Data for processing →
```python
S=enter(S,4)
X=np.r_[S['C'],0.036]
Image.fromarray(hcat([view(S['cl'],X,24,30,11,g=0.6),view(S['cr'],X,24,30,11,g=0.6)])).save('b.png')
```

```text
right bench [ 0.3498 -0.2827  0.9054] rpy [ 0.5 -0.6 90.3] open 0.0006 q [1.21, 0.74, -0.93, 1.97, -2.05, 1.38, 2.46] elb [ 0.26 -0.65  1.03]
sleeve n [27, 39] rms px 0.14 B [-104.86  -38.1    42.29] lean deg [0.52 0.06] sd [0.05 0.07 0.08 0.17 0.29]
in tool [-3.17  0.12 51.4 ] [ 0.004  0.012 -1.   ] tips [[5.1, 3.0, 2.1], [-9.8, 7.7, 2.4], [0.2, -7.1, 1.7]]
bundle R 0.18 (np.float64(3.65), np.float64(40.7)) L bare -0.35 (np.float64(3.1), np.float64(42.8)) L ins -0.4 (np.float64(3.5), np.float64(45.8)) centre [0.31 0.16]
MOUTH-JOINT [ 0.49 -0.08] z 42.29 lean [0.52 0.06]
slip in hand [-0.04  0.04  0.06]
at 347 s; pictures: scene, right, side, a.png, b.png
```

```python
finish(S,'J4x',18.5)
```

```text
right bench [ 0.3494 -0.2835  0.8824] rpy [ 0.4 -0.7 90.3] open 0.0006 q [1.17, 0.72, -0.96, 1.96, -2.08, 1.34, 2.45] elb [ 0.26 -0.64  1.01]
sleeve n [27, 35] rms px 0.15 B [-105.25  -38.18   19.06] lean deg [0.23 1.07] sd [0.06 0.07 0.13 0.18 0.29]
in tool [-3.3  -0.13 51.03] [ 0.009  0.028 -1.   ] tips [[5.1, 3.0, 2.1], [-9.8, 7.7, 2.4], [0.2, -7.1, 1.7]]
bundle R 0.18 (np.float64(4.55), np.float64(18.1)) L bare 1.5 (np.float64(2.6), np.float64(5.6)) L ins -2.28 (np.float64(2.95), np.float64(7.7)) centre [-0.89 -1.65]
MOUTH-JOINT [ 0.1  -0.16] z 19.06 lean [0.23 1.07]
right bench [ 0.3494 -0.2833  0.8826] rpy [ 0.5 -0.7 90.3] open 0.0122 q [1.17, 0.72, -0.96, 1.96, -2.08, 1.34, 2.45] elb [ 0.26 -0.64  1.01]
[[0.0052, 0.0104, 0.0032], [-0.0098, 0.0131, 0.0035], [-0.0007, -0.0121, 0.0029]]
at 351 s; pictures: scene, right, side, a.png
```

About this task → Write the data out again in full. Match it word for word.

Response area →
```python
S=enter(S,4)
X=np.r_[S['C'],0.036]
Image.fromarray(hcat([view(S['cl'],X,24,30,11,g=0.6),view(S['cr'],X,24,30,11,g=0.6)])).save('b.png')
```

```text
right bench [ 0.3498 -0.2827  0.9054] rpy [ 0.5 -0.6 90.3] open 0.0006 q [1.21, 0.74, -0.93, 1.97, -2.05, 1.38, 2.46] elb [ 0.26 -0.65  1.03]
sleeve n [27, 39] rms px 0.14 B [-104.86  -38.1    42.29] lean deg [0.52 0.06] sd [0.05 0.07 0.08 0.17 0.29]
in tool [-3.17  0.12 51.4 ] [ 0.004  0.012 -1.   ] tips [[5.1, 3.0, 2.1], [-9.8, 7.7, 2.4], [0.2, -7.1, 1.7]]
bundle R 0.18 (np.float64(3.65), np.float64(40.7)) L bare -0.35 (np.float64(3.1), np.float64(42.8)) L ins -0.4 (np.float64(3.5), np.float64(45.8)) centre [0.31 0.16]
MOUTH-JOINT [ 0.49 -0.08] z 42.29 lean [0.52 0.06]
slip in hand [-0.04  0.04  0.06]
at 347 s; pictures: scene, right, side, a.png, b.png
```

```python
finish(S,'J4x',18.5)
```

```text
right bench [ 0.3494 -0.2835  0.8824] rpy [ 0.4 -0.7 90.3] open 0.0006 q [1.17, 0.72, -0.96, 1.96, -2.08, 1.34, 2.45] elb [ 0.26 -0.64  1.01]
sleeve n [27, 35] rms px 0.15 B [-105.25  -38.18   19.06] lean deg [0.23 1.07] sd [0.06 0.07 0.13 0.18 0.29]
in tool [-3.3  -0.13 51.03] [ 0.009  0.028 -1.   ] tips [[5.1, 3.0, 2.1], [-9.8, 7.7, 2.4], [0.2, -7.1, 1.7]]
bundle R 0.18 (np.float64(4.55), np.float64(18.1)) L bare 1.5 (np.float64(2.6), np.float64(5.6)) L ins -2.28 (np.float64(2.95), np.float64(7.7)) centre [-0.89 -1.65]
MOUTH-JOINT [ 0.1  -0.16] z 19.06 lean [0.23 1.07]
right bench [ 0.3494 -0.2833  0.8826] rpy [ 0.5 -0.7 90.3] open 0.0122 q [1.17, 0.72, -0.96, 1.96, -2.08, 1.34, 2.45] elb [ 0.26 -0.64  1.01]
[[0.0052, 0.0104, 0.0032], [-0.0098, 0.0131, 0.0035], [-0.0007, -0.0121, 0.0029]]
at 351 s; pictures: scene, right, side, a.png
```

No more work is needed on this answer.